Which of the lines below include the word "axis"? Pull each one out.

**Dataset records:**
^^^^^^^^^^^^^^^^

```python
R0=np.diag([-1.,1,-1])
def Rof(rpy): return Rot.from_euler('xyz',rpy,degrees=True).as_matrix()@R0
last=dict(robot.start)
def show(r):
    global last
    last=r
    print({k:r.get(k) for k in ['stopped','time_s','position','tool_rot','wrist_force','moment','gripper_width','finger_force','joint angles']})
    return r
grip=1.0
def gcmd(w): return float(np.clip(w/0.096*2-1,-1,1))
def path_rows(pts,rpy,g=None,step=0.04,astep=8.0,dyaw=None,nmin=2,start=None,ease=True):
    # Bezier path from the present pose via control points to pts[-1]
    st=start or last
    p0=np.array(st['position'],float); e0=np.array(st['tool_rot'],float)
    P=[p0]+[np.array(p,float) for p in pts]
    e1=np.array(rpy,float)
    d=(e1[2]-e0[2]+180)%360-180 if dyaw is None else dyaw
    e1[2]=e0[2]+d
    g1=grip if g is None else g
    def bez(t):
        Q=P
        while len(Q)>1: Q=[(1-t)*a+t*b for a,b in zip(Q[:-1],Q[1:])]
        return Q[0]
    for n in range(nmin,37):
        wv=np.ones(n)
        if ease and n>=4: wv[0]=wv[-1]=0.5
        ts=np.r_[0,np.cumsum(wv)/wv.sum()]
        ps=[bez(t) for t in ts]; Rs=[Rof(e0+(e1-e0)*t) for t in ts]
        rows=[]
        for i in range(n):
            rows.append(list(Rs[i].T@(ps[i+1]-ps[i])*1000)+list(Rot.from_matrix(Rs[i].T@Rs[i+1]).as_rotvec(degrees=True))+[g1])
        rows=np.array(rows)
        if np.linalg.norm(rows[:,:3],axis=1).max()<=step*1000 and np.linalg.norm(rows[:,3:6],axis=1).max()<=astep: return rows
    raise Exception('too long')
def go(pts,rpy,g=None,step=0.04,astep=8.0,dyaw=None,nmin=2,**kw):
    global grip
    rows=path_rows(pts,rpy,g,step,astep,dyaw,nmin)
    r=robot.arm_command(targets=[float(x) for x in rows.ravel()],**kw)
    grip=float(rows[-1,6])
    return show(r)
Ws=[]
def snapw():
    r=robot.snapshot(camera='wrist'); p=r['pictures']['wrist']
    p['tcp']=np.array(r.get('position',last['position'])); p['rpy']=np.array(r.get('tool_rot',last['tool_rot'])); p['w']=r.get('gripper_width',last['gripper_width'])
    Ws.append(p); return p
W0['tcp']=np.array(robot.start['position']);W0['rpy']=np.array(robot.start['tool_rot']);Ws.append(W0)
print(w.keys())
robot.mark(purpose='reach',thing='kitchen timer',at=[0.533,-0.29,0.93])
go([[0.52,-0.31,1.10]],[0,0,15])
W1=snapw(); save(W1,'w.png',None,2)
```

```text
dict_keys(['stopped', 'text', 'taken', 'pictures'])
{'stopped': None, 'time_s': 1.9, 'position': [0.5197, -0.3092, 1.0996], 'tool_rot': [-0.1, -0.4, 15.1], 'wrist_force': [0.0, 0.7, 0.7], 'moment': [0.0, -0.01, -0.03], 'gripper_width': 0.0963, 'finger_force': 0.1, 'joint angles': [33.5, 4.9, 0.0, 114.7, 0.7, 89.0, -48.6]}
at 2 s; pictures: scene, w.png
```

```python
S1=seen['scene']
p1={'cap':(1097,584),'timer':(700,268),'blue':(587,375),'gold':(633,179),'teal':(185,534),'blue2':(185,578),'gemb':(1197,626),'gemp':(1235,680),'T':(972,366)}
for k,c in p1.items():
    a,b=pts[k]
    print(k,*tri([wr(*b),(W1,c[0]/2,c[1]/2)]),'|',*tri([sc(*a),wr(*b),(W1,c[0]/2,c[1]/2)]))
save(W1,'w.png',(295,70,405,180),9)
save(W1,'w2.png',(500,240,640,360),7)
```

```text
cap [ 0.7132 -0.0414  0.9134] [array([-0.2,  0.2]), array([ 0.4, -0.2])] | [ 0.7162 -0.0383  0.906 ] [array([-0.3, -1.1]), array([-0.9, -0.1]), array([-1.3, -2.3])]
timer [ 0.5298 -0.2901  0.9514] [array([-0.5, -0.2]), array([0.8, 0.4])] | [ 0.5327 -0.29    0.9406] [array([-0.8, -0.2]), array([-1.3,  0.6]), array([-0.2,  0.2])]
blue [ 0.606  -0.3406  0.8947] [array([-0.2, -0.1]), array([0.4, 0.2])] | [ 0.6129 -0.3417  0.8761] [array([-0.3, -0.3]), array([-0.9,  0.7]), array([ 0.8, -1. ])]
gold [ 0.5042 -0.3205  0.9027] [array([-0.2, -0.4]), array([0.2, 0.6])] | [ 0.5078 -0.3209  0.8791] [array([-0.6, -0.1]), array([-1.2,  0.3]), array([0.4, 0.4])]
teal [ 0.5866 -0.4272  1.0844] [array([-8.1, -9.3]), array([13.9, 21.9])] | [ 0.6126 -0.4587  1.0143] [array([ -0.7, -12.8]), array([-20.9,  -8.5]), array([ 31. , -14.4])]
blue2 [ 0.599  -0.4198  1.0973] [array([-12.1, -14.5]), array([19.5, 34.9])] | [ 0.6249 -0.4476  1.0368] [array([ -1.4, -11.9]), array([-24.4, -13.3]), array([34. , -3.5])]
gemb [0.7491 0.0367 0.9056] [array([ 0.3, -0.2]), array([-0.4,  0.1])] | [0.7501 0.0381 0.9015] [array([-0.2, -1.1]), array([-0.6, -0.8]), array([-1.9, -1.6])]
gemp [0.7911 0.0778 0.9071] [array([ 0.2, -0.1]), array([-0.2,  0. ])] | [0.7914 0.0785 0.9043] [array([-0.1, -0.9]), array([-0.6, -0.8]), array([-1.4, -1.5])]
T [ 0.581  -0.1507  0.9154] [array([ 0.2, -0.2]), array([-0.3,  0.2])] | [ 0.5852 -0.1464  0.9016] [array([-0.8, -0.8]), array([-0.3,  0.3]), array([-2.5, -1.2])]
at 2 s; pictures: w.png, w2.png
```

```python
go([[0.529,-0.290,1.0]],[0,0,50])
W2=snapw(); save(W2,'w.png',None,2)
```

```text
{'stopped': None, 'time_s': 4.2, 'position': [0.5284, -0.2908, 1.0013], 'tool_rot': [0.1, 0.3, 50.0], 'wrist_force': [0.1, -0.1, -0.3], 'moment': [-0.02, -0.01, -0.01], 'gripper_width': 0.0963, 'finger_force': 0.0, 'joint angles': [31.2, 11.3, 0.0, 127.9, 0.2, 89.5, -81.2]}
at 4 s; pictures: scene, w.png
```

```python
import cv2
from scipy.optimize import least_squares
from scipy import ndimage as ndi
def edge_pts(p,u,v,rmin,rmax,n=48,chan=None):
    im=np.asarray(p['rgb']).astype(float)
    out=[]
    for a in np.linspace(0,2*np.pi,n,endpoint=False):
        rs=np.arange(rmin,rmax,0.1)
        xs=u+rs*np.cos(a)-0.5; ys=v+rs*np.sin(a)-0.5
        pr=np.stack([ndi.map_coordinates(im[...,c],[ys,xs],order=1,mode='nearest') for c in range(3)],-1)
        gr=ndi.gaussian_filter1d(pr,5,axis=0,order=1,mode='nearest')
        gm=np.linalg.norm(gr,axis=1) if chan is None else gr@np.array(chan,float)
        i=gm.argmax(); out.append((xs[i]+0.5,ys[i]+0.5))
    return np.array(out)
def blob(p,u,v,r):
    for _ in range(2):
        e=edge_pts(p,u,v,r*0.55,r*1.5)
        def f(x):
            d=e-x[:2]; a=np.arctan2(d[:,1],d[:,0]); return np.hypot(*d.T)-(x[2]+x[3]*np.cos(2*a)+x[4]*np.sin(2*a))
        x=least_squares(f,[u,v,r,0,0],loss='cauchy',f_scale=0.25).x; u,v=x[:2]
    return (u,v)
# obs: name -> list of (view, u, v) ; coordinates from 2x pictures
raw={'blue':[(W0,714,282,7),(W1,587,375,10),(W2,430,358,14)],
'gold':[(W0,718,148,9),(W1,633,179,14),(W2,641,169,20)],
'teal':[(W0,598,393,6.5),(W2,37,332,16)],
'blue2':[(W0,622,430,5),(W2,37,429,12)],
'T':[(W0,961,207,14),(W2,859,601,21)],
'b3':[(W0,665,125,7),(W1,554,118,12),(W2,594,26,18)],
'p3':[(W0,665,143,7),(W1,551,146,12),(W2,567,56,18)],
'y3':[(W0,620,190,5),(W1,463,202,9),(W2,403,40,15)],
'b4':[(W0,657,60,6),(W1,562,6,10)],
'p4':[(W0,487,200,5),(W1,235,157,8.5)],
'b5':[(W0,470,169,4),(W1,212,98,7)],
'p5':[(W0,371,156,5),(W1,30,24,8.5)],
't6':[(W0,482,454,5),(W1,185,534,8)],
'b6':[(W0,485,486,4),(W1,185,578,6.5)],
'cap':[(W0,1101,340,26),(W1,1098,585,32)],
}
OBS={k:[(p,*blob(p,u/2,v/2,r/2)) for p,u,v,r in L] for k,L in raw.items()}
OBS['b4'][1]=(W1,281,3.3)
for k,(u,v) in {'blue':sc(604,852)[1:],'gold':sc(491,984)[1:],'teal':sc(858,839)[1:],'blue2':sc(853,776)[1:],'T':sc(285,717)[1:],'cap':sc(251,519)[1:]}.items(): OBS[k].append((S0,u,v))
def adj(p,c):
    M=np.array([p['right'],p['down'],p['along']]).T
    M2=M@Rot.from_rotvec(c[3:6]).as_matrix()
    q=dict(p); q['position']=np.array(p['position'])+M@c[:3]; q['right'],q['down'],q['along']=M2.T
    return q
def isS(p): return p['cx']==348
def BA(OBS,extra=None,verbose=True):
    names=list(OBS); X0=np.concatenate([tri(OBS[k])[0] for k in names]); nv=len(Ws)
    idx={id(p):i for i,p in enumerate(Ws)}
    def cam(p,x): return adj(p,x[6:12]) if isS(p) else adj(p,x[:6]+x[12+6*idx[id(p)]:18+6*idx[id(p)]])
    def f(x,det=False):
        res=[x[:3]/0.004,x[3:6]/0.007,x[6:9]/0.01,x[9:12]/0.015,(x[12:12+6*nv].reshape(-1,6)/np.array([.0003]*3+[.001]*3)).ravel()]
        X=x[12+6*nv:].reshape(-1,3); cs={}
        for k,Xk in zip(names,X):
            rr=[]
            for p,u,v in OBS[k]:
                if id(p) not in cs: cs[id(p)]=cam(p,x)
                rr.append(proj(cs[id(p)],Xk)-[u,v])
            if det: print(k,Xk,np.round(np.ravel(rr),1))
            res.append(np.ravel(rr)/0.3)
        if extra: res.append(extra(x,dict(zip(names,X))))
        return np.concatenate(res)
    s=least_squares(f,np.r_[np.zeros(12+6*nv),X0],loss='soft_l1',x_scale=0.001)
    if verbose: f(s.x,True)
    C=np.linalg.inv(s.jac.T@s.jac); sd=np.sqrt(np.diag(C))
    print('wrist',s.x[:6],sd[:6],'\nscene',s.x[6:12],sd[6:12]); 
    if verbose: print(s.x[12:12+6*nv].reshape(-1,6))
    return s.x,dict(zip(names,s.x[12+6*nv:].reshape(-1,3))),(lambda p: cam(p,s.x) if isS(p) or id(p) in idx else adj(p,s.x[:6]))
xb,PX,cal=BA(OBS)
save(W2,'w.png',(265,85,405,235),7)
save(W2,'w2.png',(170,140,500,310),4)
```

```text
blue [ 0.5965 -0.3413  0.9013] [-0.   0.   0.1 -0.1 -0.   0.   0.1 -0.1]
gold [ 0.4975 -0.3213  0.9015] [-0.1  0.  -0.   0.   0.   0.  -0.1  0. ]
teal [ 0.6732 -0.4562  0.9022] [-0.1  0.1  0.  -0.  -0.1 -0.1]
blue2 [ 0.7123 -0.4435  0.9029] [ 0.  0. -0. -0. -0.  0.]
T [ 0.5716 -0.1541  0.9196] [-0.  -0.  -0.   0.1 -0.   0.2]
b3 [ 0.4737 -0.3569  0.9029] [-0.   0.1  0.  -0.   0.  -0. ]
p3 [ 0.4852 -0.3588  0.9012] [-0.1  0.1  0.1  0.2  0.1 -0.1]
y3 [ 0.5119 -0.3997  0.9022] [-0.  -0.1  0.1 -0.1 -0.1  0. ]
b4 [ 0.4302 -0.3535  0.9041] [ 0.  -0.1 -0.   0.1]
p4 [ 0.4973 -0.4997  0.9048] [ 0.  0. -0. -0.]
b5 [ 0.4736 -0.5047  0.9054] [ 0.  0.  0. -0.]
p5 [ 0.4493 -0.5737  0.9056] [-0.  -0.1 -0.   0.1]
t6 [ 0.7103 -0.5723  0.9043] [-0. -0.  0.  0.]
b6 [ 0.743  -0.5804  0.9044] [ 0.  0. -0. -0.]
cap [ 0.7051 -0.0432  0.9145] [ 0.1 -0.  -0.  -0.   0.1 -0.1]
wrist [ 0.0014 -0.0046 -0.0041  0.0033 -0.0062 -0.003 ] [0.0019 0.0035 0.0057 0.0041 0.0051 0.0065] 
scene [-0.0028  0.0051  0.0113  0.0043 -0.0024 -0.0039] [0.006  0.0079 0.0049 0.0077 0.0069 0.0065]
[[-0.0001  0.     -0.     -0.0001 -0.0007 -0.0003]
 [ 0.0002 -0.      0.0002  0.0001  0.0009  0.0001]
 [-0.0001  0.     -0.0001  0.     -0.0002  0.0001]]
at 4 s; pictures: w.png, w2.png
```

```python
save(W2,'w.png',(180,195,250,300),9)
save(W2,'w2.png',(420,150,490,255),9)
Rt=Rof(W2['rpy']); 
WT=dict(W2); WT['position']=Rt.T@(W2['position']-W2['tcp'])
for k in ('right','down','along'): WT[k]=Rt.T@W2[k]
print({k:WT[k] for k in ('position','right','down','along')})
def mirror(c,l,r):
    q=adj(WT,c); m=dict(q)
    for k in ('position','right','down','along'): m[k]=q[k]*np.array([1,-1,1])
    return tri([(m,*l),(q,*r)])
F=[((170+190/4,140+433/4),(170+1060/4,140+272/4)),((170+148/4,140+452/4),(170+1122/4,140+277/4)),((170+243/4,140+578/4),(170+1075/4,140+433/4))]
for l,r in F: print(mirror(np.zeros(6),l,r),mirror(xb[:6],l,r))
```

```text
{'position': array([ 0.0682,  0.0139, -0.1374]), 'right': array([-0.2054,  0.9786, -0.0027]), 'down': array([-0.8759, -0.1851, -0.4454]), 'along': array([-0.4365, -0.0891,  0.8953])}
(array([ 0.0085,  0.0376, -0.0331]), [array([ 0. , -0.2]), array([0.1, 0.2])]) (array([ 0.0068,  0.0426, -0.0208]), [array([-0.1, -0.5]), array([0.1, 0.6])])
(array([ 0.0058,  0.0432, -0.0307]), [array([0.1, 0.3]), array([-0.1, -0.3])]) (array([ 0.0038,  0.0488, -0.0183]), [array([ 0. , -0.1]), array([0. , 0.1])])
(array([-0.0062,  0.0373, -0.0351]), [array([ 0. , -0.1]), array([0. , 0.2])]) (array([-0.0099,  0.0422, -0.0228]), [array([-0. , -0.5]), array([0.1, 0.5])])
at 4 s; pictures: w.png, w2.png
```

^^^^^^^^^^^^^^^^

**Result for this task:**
        if np.linalg.norm(rows[:,:3],axis=1).max()<=step*1000 and np.linalg.norm(rows[:,3:6],axis=1).max()<=astep: return rows
        gr=ndi.gaussian_filter1d(pr,5,axis=0,order=1,mode='nearest')
        gm=np.linalg.norm(gr,axis=1) if chan is None else gr@np.array(chan,float)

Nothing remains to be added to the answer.